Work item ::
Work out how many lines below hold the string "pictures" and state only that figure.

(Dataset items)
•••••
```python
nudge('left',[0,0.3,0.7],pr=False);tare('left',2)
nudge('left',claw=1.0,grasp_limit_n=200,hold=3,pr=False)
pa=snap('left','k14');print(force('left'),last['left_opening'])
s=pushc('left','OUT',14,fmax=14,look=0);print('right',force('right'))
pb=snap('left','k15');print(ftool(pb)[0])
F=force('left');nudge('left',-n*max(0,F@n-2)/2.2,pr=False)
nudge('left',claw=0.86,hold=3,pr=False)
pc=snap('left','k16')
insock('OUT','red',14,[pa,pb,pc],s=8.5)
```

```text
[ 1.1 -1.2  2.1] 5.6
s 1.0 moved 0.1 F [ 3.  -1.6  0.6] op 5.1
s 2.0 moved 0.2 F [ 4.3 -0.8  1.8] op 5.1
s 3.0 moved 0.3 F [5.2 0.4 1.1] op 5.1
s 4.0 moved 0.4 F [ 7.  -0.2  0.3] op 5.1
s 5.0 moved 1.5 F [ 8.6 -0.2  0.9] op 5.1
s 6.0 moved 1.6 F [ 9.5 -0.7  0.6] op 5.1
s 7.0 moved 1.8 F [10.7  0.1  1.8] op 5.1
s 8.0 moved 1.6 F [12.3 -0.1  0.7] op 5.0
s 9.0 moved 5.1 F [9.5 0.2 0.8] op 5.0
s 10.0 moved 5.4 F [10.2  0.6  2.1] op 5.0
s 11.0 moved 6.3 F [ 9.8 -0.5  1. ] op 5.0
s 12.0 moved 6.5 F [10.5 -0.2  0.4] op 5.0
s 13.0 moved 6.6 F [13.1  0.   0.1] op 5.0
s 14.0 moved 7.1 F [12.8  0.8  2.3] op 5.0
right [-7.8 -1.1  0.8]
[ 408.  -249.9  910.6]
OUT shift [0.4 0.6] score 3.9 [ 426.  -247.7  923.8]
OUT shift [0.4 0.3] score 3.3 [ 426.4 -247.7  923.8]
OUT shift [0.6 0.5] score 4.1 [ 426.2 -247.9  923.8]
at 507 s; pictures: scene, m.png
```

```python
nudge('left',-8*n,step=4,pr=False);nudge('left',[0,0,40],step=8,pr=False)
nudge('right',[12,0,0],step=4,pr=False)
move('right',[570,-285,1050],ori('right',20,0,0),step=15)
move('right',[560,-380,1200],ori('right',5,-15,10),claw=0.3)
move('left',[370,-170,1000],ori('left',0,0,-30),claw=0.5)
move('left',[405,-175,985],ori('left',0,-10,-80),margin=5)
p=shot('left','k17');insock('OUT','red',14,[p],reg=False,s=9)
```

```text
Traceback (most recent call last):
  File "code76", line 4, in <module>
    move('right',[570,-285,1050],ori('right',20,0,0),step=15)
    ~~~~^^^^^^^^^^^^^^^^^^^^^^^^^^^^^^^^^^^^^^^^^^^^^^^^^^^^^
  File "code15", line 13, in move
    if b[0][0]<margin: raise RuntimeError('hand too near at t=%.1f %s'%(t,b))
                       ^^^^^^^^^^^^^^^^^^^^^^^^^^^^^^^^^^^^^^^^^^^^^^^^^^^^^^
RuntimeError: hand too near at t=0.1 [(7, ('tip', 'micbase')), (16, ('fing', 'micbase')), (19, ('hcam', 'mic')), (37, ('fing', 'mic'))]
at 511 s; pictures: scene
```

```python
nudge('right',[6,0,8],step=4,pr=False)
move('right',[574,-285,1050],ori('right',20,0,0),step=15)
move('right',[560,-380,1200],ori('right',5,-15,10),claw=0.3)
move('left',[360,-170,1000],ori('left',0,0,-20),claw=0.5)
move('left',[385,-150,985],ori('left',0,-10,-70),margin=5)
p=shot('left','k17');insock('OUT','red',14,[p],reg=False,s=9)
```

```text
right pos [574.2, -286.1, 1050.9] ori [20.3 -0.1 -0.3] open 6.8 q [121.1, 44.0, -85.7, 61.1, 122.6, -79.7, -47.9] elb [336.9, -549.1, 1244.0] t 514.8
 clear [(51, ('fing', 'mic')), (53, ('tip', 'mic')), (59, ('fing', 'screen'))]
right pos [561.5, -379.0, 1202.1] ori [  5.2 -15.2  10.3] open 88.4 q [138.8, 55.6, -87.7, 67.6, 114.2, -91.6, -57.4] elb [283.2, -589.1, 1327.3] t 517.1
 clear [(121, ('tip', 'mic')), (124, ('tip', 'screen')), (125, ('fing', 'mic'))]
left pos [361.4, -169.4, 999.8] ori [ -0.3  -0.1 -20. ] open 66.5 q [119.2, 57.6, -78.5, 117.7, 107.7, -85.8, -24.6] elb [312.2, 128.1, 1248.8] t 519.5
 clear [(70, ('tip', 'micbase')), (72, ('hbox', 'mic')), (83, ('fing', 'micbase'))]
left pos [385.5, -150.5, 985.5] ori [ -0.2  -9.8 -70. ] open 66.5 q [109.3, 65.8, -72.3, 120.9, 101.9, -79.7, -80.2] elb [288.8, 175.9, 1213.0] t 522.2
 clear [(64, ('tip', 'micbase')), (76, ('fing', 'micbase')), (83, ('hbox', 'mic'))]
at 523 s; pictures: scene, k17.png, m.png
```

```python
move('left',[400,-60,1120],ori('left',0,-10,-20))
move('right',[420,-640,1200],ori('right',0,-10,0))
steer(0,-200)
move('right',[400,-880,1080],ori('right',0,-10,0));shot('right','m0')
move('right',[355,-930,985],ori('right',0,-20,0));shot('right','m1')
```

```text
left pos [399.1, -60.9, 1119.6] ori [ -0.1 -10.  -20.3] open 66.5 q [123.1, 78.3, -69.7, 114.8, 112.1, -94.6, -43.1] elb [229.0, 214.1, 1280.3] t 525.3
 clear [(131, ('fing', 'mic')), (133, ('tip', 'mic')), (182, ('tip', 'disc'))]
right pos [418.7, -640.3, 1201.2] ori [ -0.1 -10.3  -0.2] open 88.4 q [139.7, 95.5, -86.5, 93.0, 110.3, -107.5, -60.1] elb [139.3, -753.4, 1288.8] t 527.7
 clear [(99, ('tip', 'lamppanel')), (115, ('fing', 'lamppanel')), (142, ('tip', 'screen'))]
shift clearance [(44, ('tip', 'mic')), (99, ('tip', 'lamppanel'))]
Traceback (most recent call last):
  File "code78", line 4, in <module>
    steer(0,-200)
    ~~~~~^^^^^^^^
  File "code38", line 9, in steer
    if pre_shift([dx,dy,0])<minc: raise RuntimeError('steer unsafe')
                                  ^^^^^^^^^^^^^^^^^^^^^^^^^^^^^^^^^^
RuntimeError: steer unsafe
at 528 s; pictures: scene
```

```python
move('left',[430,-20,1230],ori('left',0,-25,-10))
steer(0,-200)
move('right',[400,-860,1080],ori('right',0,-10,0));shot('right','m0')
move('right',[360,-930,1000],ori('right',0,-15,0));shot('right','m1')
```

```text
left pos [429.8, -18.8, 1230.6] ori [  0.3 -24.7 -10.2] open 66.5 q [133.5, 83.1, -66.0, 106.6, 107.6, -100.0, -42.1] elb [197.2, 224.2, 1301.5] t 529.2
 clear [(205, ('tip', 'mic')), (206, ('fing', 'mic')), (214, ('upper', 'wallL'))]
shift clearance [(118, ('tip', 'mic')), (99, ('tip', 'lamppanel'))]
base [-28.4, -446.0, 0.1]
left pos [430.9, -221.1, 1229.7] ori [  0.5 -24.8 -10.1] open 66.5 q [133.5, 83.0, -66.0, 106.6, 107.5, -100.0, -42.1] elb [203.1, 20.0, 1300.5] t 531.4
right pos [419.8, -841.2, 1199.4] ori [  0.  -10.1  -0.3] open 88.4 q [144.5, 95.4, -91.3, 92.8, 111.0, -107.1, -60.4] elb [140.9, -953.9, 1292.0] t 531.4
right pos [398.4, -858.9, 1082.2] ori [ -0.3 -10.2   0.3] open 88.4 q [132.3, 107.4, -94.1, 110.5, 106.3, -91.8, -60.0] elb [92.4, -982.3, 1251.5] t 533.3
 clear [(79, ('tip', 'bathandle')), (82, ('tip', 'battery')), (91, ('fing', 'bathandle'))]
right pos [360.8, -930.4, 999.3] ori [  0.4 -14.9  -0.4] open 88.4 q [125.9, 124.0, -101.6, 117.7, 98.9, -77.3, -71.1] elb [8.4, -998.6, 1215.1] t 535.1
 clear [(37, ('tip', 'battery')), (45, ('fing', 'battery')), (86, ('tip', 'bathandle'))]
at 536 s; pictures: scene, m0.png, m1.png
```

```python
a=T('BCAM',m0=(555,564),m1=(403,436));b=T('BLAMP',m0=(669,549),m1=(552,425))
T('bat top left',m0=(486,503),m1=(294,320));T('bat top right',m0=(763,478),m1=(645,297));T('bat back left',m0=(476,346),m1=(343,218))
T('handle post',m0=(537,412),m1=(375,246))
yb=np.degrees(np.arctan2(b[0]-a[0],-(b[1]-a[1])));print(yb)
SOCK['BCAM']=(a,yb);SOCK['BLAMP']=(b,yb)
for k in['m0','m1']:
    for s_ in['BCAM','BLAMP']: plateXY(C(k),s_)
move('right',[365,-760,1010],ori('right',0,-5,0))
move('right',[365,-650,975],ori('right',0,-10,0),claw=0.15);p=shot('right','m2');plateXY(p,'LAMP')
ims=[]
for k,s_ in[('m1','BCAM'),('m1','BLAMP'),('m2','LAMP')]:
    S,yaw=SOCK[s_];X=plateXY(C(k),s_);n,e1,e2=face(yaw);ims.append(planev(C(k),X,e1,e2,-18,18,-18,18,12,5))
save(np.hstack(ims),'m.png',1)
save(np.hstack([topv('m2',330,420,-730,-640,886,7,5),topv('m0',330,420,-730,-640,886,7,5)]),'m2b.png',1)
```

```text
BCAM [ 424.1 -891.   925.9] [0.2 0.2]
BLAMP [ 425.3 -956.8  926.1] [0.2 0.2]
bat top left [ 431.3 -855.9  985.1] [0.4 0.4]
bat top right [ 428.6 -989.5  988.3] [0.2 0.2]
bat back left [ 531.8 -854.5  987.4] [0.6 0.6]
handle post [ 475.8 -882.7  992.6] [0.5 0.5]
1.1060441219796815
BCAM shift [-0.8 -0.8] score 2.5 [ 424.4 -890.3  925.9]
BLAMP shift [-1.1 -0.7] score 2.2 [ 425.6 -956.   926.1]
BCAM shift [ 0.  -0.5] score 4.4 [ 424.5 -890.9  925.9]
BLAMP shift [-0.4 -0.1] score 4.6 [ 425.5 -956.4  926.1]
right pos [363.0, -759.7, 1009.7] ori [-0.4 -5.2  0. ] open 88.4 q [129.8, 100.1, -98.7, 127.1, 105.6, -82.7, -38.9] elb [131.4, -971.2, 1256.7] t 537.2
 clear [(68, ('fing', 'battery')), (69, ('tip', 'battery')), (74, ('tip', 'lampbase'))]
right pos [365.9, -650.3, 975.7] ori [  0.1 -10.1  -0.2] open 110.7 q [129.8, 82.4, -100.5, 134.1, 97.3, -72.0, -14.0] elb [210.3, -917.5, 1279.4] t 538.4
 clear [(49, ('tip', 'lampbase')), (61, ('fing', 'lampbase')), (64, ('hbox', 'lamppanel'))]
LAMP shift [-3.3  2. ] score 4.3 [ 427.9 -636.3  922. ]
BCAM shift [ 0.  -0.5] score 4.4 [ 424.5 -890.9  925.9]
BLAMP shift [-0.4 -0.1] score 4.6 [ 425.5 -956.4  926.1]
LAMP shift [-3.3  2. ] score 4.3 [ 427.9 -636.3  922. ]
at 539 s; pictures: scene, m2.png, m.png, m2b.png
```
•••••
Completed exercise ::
6